Ad essere onesto, aveva perso un po' del suo interesse razionale per Rin: era uscita con quel ragazzo, un eroe per di più, nonostante tutte le fisime a cui l'aveva sottoposto. Forse non era poi così speciale in fin dei conti.
Al contrario, c'era l'interesse puramente possessivo, un po' sadico, che lo tentava dicendogli di tirarla a sé giusto per divertimento: per rendere lei ancora più miserabile o per far soffrire l'eroe da strapazzo che tanto l'amava.

-Ti interessa davvero di Miyajima-san? Mi viene difficile crederci. -
Dal suo punto di vista, Rin stava tradendo Miyajima Riku tra le tante altre persone. Rin cercava in Dabi una compagnia che non trovava da nessuna altra parte; dare corda a Miyajima sarebbe solo stato crudele da parte sua. Non poteva farci nulla, ma non lo trovava affatto interessante e per di più non riusciva a fidarsi neppure di lui.
Ma non si fidava neanche di Dabi ancora.

-Nah. -il ragazzo scrollò le spalle. -Semmai sarebbe divertente farmi la ragazza di qualcun altro. -
Allungò la mano verso Rin e la posò sulla sua spalla. La spinse verso l'ascensore senza troppa forza.

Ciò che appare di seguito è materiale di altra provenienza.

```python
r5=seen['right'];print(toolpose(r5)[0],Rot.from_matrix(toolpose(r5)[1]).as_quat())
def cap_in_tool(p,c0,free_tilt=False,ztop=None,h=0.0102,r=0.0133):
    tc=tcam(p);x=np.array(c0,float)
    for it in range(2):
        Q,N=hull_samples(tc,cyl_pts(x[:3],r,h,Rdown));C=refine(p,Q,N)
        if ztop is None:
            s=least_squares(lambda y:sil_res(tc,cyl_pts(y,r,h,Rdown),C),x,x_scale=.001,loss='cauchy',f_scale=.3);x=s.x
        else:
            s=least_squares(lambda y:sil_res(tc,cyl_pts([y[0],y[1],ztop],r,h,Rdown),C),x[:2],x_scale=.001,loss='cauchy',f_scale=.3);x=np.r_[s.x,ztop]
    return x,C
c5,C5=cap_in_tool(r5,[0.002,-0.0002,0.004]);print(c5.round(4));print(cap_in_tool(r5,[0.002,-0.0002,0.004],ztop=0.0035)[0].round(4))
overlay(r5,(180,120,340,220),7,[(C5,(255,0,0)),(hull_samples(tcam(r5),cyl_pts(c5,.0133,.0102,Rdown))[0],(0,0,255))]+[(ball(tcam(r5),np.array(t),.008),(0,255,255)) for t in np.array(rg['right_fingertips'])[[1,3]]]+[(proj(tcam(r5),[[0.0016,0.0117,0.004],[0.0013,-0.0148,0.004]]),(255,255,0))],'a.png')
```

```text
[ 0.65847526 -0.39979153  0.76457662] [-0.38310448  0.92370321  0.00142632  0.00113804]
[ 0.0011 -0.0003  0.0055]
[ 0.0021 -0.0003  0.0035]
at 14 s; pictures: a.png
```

-Non sono la sua ragazza... E non sognarti neppure qualcosa del genere. -Rin entrò nell'abitacolo con passi tremanti.
Possibile mai che desiderasse solo quello da lei? Nulla di più?
Rin si sarebbe aspettata qualcosa di più plateale e maligno: il suo aiuto, la sua collaborazione, ma no. Era davvero così inutile anche per uno come Dabi?
Indignata, incrociò le braccia al petto. Tuttavia la nebbia azzurrina rendeva difficile essere davvero arrabbiata; si accasciò contro una delle pareti dell'ascensore.

-Oh, mi dispiace per averti offesa. -la canzonò lui, bloccando le porte scorrevoli dell'ascensore con una mano, poco prima che si chiudessero, separandoli.
-Secondo me, se non l'avessi cacciato, quel tizio con cui sei uscita ti avrebbe seguita fin dentro al letto. Anche se sei ubriaca. -le mostrò un sorriso di scherno.
-Io sono un gentiluomo a confronto, Rin. -

-Fottiti. -iniziava ad accusare un mal di testa insopportabile. Si portò la mano sulla fronte mentre con l'altra si reggeva alla parete.

-Un'altra volta magari. -stese un braccio verso di lei, per essere sicuro che non cadesse in avanti.
-Sai, Rin... Stasera avrei davvero tanto voluto parlare con te di una cosa. -
Dabi si chiese se fosse il caso di dirglielo davvero: ci aveva riflettuto su e aveva deciso che le avrebbe detto solo roba vaga, giusto per tormentarla e incuriosirla.

Rin inclinò la testa di lato, aspettando che Dabi continuasse a parlare.
Nella sua testa, c'era un eco molto più forte rispetto a quello che normalmente c'era nell'ingresso del condominio. La nebbia azzurrina si era dissipata solo leggermente.
-Cosa volevi dirmi? -

-Ti conosco, sai? Da prima che ci vedessimo nel vicolo. Mi ricordo di averti già incontrata. -
Per un attimo, Dabi si mise sull'attenti: aveva sentito una porta qualche piano in su aprirsi, segno che qualcuno stava per scendere. Sentì i passi sulle scale che si facevano piano piano più vicini.

Rin scosse la testa.
-Io non mi ricordo di te... -

-Oh, non puoi proprio. Tu sei la stessa da allora, io no. -Dabi si calò il cappuccio della felpa sulla testa e si alzò la solita vecchia mascherina nera, che Rin non aveva neppure notato.

-Mi conoscevi davvero poco per dire che sono ancora la stessa. -mugugnò. Quelle parole le lasciarono un sapore amaro in bocca.

-Può darsi. Magari un giorno ne riparleremo. -bisbigliò lui in risposta.
Chiunque stesse scendendo, si stava avvicinando troppo. Doveva andarsene.
-Sali a casa e non morire nel tragitto. -le ordinò. Lasciò andare le porte dell'ascensore e fece qualche passo indietro.

Rin premette il pulsante per il sedicesimo piano.
Non staccò lo sguardo dagli occhi cerulei di lui; vennero separati dalle porte scorrevoli che si chiudevano.